The Legend of Zelda Twilight Princess could be a good pick as well.
Danganronpa games can be pretty long as well, and are interesting to people who like solving mysteries.
Shenmue could be a good pick because of its QTE sections, which are pretty fast and easy to lose. And everyone loves to see a streamer lose.
Silent Hill or Yakuza series might offer something more interesting.
XCOM 2 can be incredibly punishing to lose, and the game makes it pretty easy to lose.
I've been playing (and loving) Fallout London. It turns out that the pokey little locations in their games are Bethesda's fault. The engine does still suck, but it doesn't have to suck as much as it does in their hands. London is huge!
Started Blue Prince, but to be honest I haven't gotten past the initial "RNG wall" and I'm sorta over it. I'm 5 hours in and continue to get the same rooms I've documented in detail in my notes with little new to show for it, and while I have some leads and puzzle pieces, nothing fits. Not particularly excited about a lot of the small repeat puzzles anymore either. I get the impression that I just need one or two pieces of knowledge that the game is refusing to provide to me. Kinda hoping that the good old trick of complaining on the internet will make things work out.
Yeah I kinda get that. I’ve had a couple of those walls. But I think if you purposely try to pick rooms that you’ve not had, even if it seems bad or not useful things might start to piece together more. A lot of things can be useful in ways you might not expect. I think I’ve maybe had 1 or 2 runs where I truly learned nothing. Every other run has had some sort of knowledge or permanent progress. Also some rooms only appear on certain edges of the house. I’ve found some of the important profession related ones that way.
But yeah it’s a game you gotta treat as much as a roguelite as you do a puzzle game. And it unfortunately isn’t for everyone
I too had this at the start. My hint is to indeed make sure you visit all rooms at least once, even if they are bad for your layout for that specific day. Make sure you read the notes you find and make us of the items too. Some items have a clear purpose for the basic runs (just helping out with money or steps) but some seen less useful. It is these items that actually often help you unlock new things though, just think logically where you would be able to make use of them.
Also, there is actually quite a bit of permanent progression / unlocks. This only started happening for me after that long initial phase of just mocking about, but once it starts happening you are better equiped for further discoveries.
My final tip is to actually not see it as a roguelite.
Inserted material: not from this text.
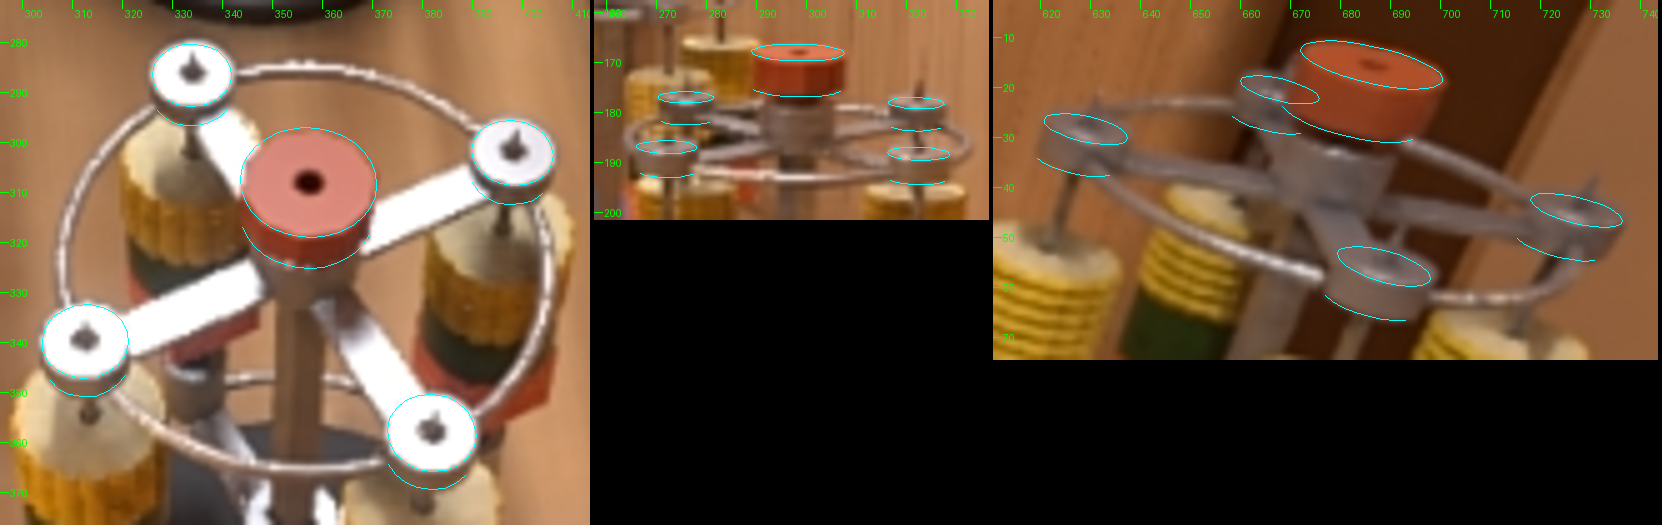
You don’t need to just have luck / better insight for a winning run, every run is a new moment to investigate new stuff and attempt new things, not to get better at doing the same stuff like other roguelikes. I hope I’ve explained this well.
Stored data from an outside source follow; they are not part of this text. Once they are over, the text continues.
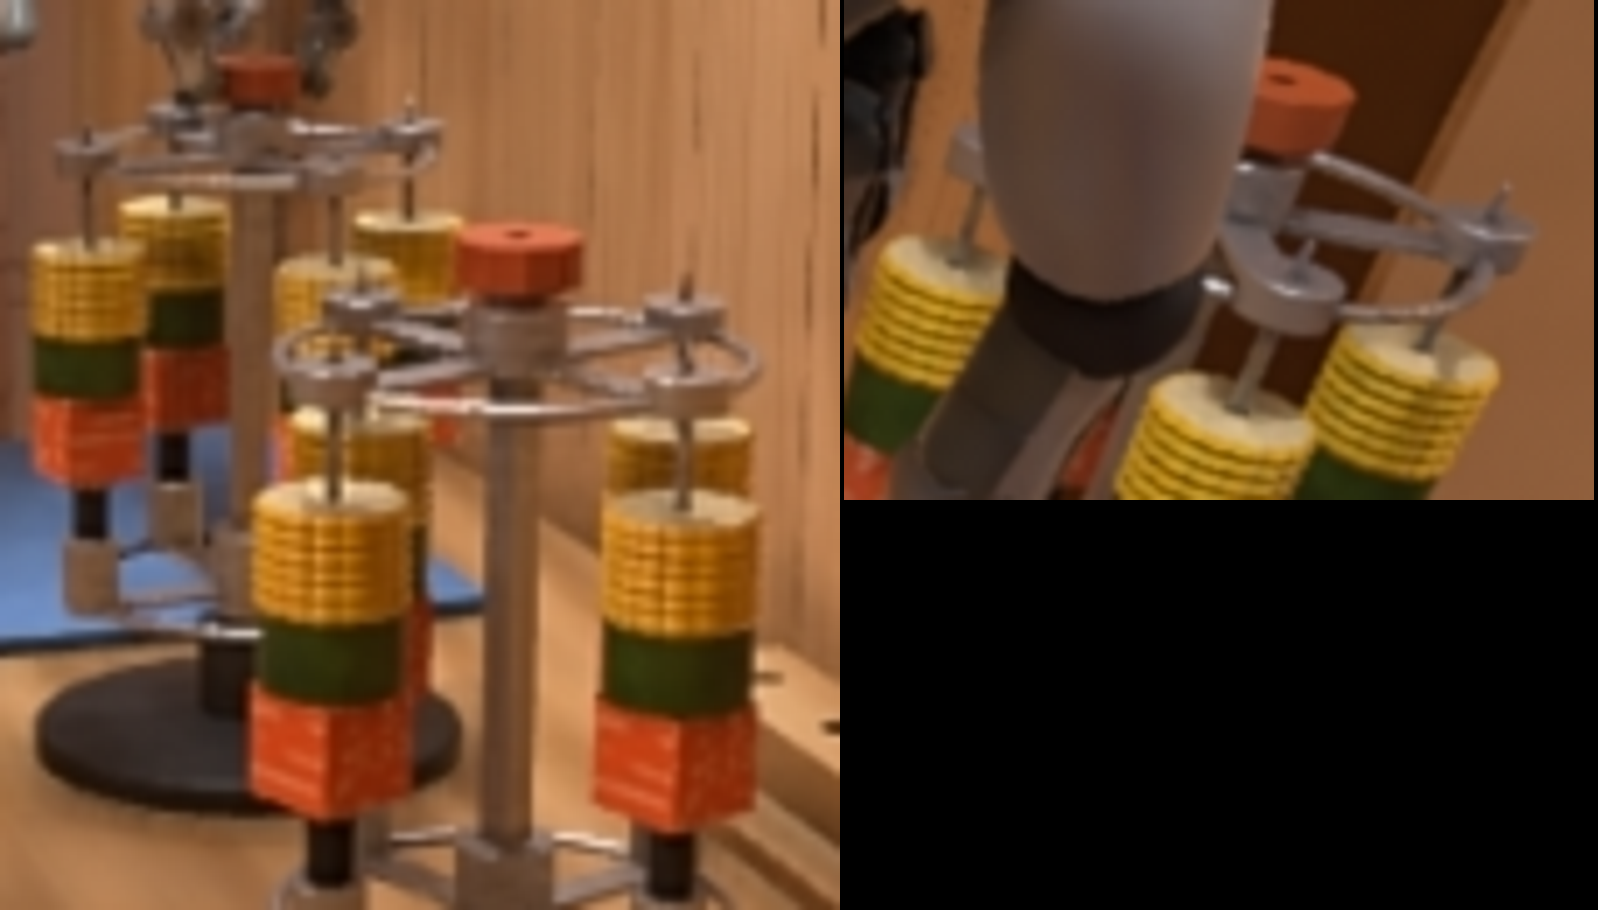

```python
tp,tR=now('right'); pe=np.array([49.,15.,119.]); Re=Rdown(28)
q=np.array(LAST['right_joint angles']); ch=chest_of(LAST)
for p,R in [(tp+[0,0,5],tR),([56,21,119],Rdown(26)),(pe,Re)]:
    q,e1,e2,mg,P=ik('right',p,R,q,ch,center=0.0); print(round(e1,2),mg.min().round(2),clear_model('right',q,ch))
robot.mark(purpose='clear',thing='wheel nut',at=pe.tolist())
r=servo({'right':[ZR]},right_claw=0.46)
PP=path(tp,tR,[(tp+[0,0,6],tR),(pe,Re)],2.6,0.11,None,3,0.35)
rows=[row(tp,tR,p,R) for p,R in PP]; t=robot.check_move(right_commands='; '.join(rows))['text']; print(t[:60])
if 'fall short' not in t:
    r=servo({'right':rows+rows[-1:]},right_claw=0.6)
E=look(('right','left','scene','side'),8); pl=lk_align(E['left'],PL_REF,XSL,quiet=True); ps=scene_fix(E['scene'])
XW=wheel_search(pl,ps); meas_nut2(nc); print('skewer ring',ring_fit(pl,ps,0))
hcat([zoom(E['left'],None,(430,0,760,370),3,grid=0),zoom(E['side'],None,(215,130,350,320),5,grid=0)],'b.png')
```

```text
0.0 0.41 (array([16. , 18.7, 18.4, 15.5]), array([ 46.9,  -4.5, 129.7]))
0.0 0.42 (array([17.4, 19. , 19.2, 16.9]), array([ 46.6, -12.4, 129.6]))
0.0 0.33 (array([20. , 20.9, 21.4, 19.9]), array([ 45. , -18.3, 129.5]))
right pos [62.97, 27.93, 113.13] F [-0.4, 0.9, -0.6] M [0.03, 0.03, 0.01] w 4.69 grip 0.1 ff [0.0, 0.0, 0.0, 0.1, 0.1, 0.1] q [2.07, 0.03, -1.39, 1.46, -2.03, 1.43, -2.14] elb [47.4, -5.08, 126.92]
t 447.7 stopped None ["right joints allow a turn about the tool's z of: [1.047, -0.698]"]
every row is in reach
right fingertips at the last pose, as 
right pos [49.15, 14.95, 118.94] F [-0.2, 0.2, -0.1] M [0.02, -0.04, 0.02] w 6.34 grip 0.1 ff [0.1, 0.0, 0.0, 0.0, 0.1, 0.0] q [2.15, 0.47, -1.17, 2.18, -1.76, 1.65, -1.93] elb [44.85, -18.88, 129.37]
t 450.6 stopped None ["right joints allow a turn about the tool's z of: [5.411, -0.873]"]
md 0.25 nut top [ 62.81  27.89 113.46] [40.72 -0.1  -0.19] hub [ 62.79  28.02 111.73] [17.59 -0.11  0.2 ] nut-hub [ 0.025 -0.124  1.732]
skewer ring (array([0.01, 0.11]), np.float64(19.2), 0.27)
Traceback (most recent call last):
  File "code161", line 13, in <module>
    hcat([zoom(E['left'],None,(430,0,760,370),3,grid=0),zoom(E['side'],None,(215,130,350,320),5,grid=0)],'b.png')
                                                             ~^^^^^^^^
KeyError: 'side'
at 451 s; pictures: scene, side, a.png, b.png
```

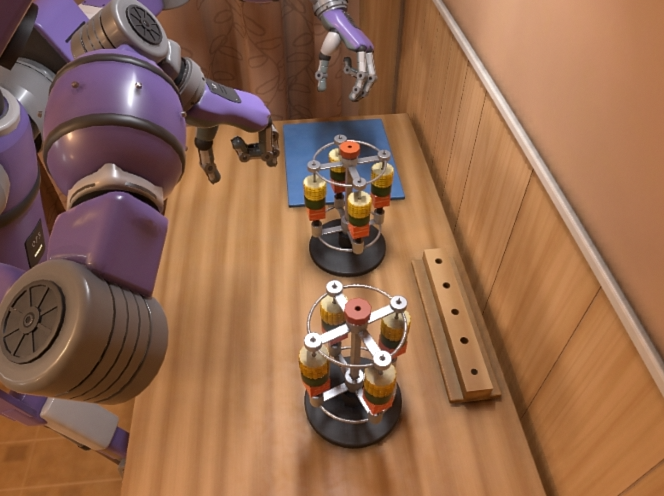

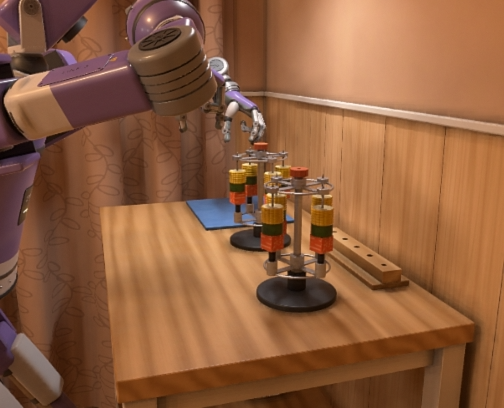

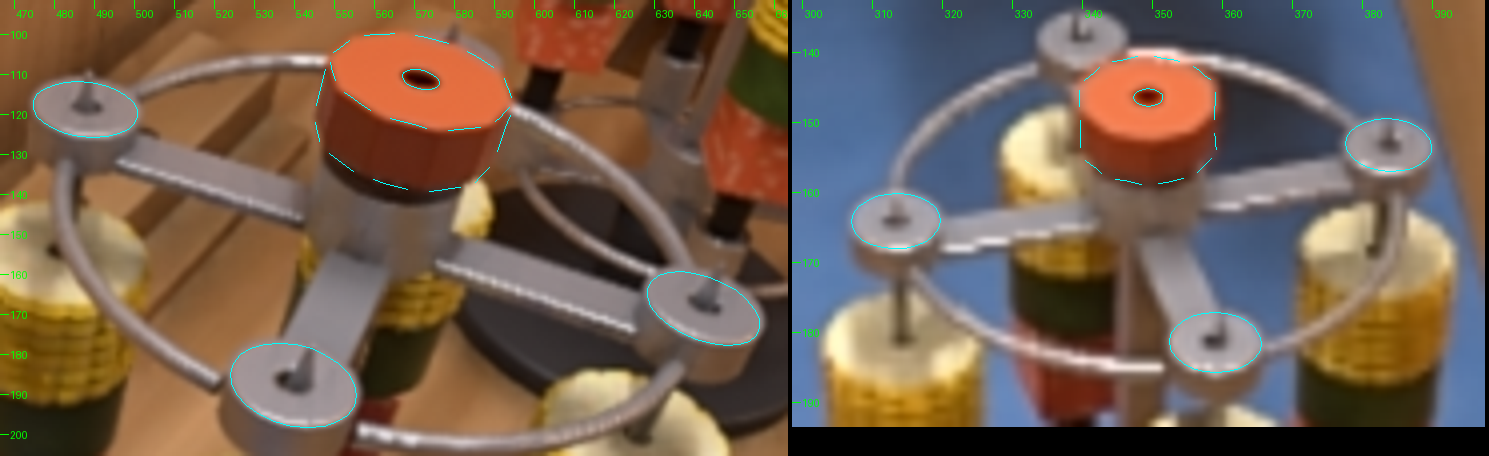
My final tip is to actually not see it as a roguelite. You don’t need to just have luck / better insight for a winning run, every run is a new moment to investigate new stuff and attempt new things, not to get better at doing the same stuff like other roguelikes. I hope I’ve explained this well.
Exactly this. You start out thinking “oh okay, its a roguelite and I need to get to rooom 46”. But that’s not actually the point and once you realize there is more depth to it you start seeing value in every run, even those that never get close to rank 9.
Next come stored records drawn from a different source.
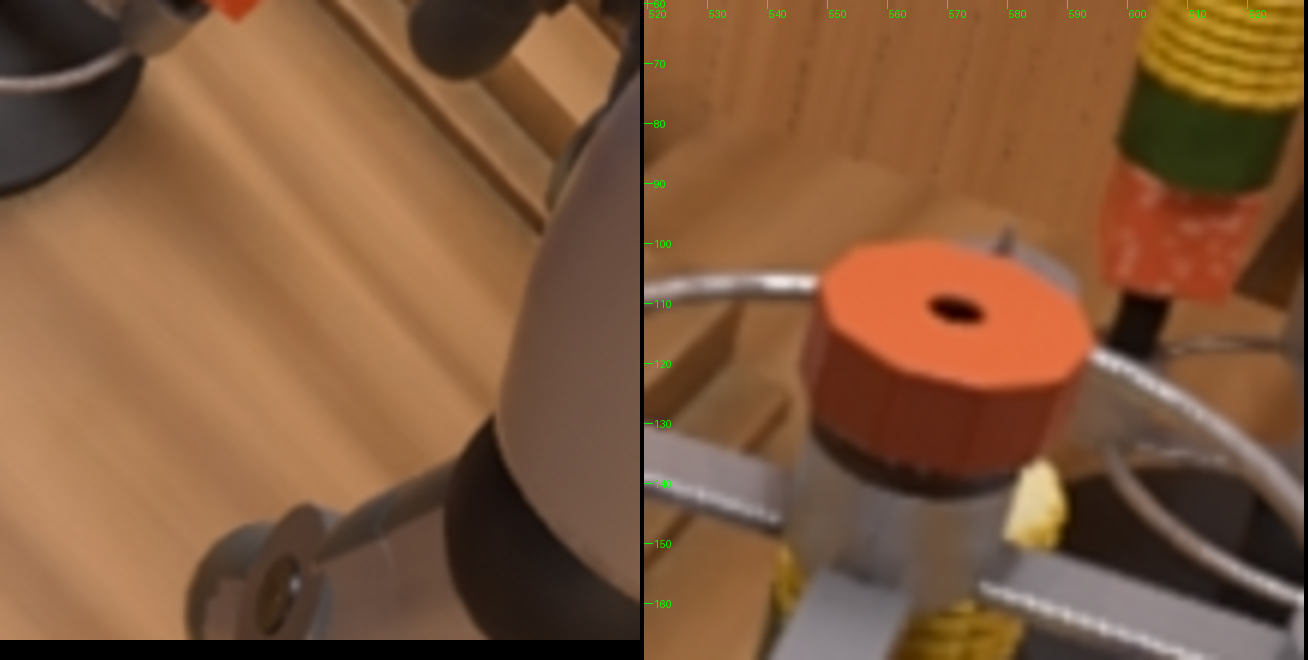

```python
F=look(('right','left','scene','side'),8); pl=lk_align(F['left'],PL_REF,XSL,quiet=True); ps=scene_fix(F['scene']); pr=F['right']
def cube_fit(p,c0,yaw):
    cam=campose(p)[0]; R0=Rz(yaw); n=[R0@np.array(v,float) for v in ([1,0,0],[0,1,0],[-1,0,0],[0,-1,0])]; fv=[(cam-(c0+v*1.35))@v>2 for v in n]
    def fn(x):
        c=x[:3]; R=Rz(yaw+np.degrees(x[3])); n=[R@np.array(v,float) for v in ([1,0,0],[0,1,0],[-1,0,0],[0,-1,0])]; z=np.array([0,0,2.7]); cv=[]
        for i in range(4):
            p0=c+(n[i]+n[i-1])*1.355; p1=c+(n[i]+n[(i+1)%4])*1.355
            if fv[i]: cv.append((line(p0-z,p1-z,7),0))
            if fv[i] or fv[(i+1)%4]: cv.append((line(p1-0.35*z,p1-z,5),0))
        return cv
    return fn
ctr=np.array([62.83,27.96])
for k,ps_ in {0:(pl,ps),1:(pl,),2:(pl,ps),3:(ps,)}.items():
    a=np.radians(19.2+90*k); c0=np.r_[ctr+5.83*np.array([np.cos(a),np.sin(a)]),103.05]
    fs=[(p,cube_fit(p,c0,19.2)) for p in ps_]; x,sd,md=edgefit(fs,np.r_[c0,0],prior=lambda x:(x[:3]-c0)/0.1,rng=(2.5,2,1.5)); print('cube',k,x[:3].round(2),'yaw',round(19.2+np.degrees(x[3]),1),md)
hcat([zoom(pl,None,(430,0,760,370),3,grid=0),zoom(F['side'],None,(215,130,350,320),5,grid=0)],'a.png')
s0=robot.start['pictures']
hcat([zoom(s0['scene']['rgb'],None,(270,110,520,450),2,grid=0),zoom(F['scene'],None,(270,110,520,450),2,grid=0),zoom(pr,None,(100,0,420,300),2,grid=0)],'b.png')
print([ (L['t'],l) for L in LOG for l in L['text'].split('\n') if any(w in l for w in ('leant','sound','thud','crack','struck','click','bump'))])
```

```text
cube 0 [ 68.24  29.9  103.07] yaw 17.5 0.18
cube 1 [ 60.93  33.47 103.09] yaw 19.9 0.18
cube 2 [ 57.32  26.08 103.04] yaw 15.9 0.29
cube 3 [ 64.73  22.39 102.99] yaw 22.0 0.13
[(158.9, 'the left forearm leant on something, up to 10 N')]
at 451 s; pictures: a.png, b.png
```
At least that’s been my experience so far, and I’ve yet to even enter the antechamber myself.
That's what I've been trying, yesterday ended up being a little more fruitful (internet complaining trick worked!) and luckily gave me more interesting rooms, though I'm not convinced it was any action on my part that did it.
You kind of have to just bumble around for a bit and take notes on everything and hope it starts making sense later. I’ve been playing it like “take notes and screenshots first, ask questions later”. The roguelite part and the puzzle/mystery part sort of play out in parallel.
People who play it like COD are the worst players in the game. Everything is designed to reward methodical, team-focused strategy so you can get the upper hand on people who don’t pay attention and try to rush everything.